Batılılar ve Batı’nın aklını çeldiği kimseler; İslam’ın kadınları haklarından mahrum bıraktığını veya onları saklı tuttuğunu veya onlara baskı yaptığını söylerken, hiç utanç duymamaktadırlar. Bu şekilde insanların haklarının korunduğunu iddia etmek hayret verici değil mi? Bu bakış açısıyla; onu aşağılık olarak veya onu mal veya eşya olarak gören bir kimse, kadını sağlamca korunmuş bir mücevher şeklinde gören bir kimse gibi olur mu? Ondan bir süt ineği gibi veya bir cariye gibi çalışmasını isteyen kimse, onu şefkatli bir anne veya evinin hanım efendisi olarak düşünebilir mi?

Onu çalışmaya zorlayanlar mı yoksa, (gerektiğinde meşru işlerde) çalışması için ona izin verenler mi? Onu bir şeref ve namus olarak korumak için hayatını feda edenler mi yoksa, onun geceyi umumhanede geçirip geçirmediğini bilmeyenler mi?
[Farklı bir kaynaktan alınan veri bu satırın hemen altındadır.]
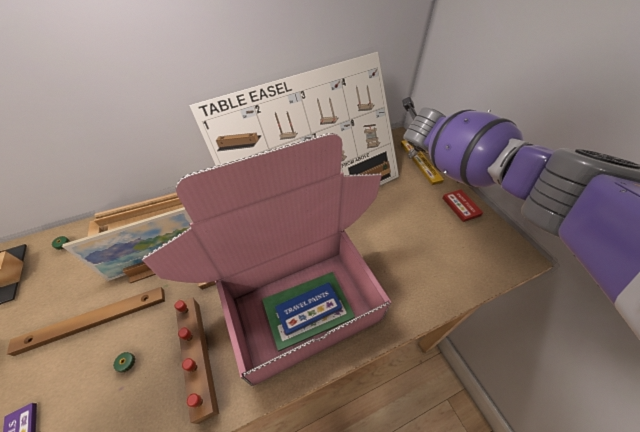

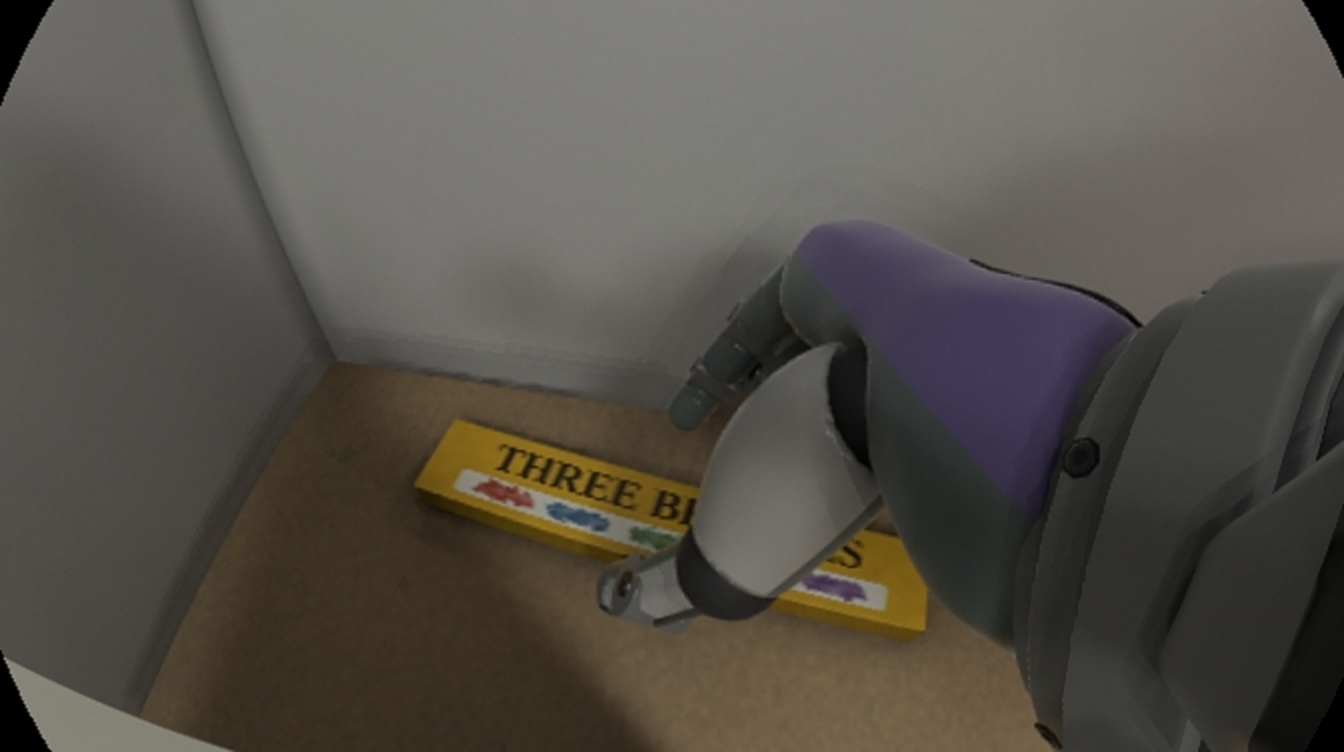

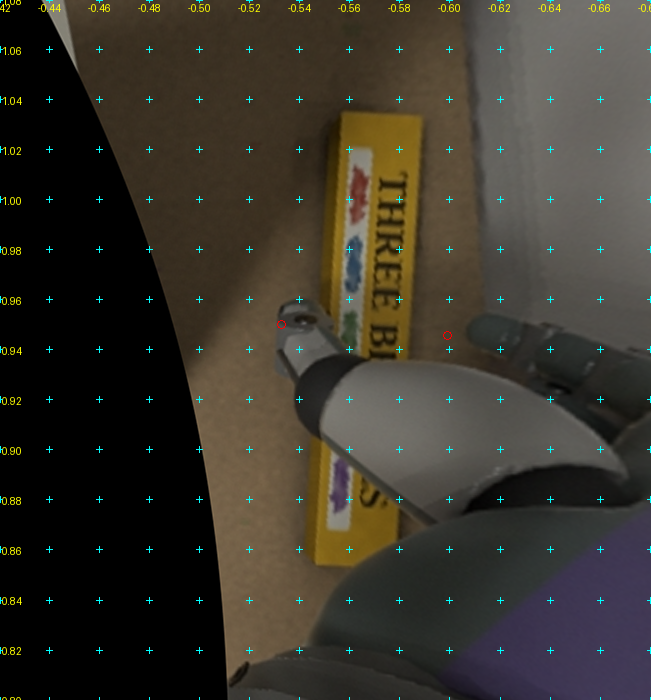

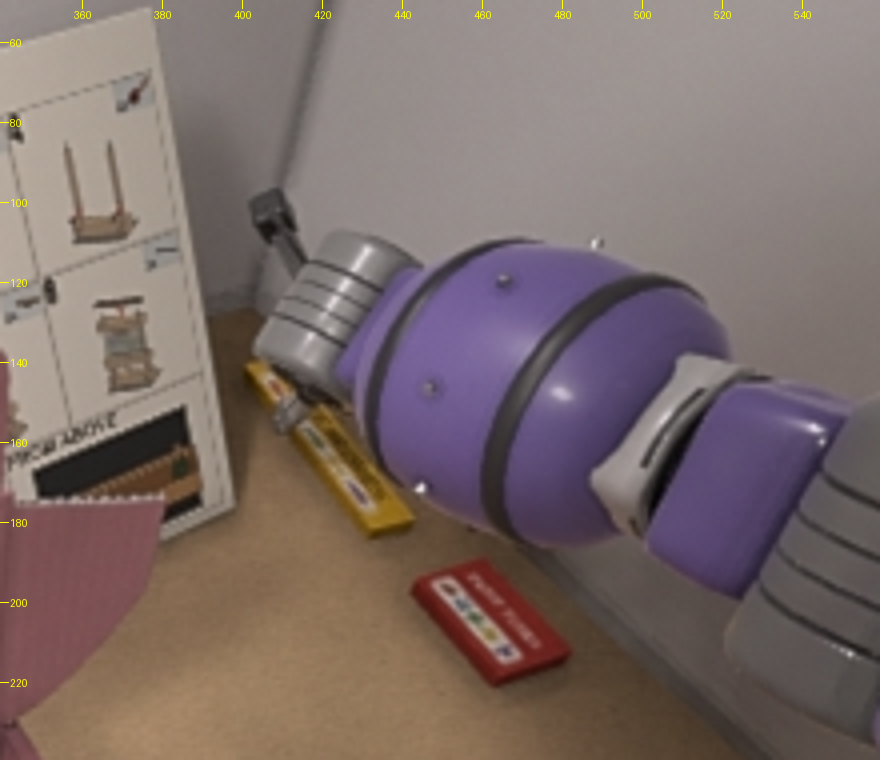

Onu ehlinden kılan ve onunla bir aile inşa eden mi yoksa, onunla geçici ve anlık arzularını tatmin eden ve sonra veled-i zina olan çocuğu ile baş başa bırakıp veya kürtaj yaptırıp terk eden mi?

Fetihler Rahmet, Sömürgecilik Cezadır

Sömürge olan ülkelerin istisnasız tamamı; hakları çiğnenmiş, servetleri yağmalanmış ve iradeleri iptal edilmiş ülkelerdir. Bu vakıa sabittir. Sömürgeciler, herkes tarafından bilinen şeytani üsluplarıyla varlıklarını sağlama alırlar. Sadece bu bile, geri kalmış ülke halklarının nasıl şaşkına çevrildiğini ve sömürgecilerin o insanları, işçileri ve köleleri olsun diye kapitalist ülkelere savaş gemileriyle götürülürken nasıl öldüklerini göstermek için, fazlasıyla yeterlidir.

İslamî fetihler tarihinde böyle bir şey var mıydı? Herhangi bir kimsenin devlet içerisinde rahatça hareket etmesine engel konuldu mu? Fethedilen ülkeler; sanayiden, tarımdan ve ticaretten mahrum bırakıldı mı? Bir Hintlinin Şam’da veya bir Türk’ün Bağdat’ta yaşaması yada bir Ermeni’nin İstanbul’da fabrika açması engellendi mi?